The original name of Okomfo Anokye was Kwame Frimpon Anokye (Okomfo means "priest"). Some traditions say that he came from Akwapim in the Akwamu Kingdom southeast of Ashanti, but his descendants claim he was born of an Ashanti mother and Adansi father and was related to the military leader Osei Tutu (the other cofounder of the Ashanti Kingdom) through a maternal uncle. When Osei Tutu succeeded about 1690 to the leadership of the small group of Akan forest states around the city of Kumasi which were already grouped in loose military alliance, Anokye was his adviser and chief priest. Tutu and Anokye, who must be considered together, carried out the expansionist policy of their predecessors, defeating two powerful enemies, the Akan Doma to the northwest and the Denkyera empire to the south. To throw off the Denkyera yoke required a powerful unity that transcended the particularism of the Ashanti segments, and Anokye employed not only the political influence of his priesthood but also added the spiritual ties that transformed the loose Ashanti alliance into a "national" union in 1695.
Anokye and Tutu established rituals and customs of the Ashanti state to diminish the influence of local traditions. They designated Kumasi the Ashanti capital. They established a state council of the chiefs of the preexisting states admitted to the union and suppressed all competing traditions of origin. Finally, they reorganized the Ashanti army.

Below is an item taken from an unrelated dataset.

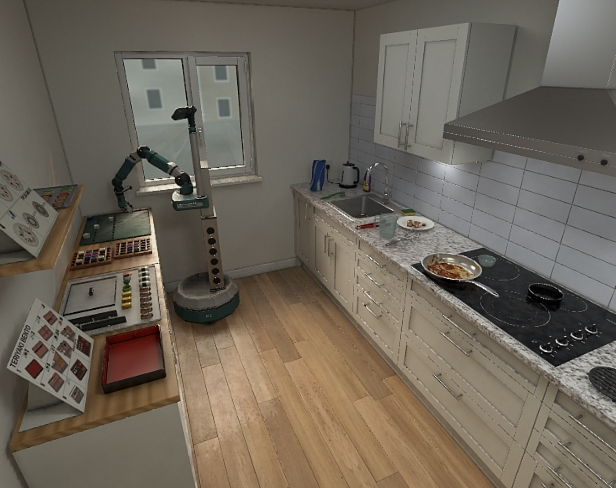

The war with Denkyera from 1699 to 1701 went badly at first, but when the Denkyera army reached the gates of Kumasi, Anokye's "incantations" supposedly produced defections among their generals. The Ashanti broke the Denkyera hegemony and captured the Dutch deed of rent for Elmina Castle. This gave the Ashanti access to the African coast and involved them henceforth in the commerce and politics of the coastal slave trade. After Tutu's death in 1717, Anokye is said to have returned to Akwapim and died there.
The greatness of Anokye the lawgiver and of Tutu the warrior is measured by the permanency of the nation they created, its symbolism and ritual alive today in the greater state of Ghana. A historical judgment on Anokye is that he enabled the Ashanti "to succeed where Hellas had failed," that is, to retain their national unity after their war of liberation.
Further Reading
- The best general work that includes information on Anokye is W.E.F. Ward, A History of Ghana (1948; 4th ed. 1967), which treats the rise of the Ashanti in the context of Gold Coast history and gives a historical interpretation of the Okomfo Anokye-Osei Tutu tradition. The Anokye tradition is recorded in R.S. Rattray, Ashanti Law and Constitution (1929). Also useful for an understanding of Anokye and the Ashanti is A. Adu Boahen's account, "Asante and Fante, A.D. 1000-1800," in J.F. Ade Ajayi and Ian Espie, eds., A Thousand Years of West African History (1965; rev. ed. 1969).
- Basil Davidson, Black Mother: The Years of the African Slave Trade (1961) and The Growth of African Civilization: A History of West Africa, 1000-1800 (1965; rev. ed. 1967), treat Anokye enthusiastically and vividly. John E. Flint, Nigeria and Ghana (1966), is more scholarly and tries to distinguish between the contributions of Tutu and Anokye. Anthropologist Ivor Wilks appears to doubt the authenticity of the Anokye tradition, or at least to question his contemporaneousness with Tutu; in his "Ashanti Government" in Daryll Forde and P.M. Kaberry, eds., West African Kingdoms in the Nineteenth Century (1967), he accounts for the rise of the Ashanti Union without reference to Anokye.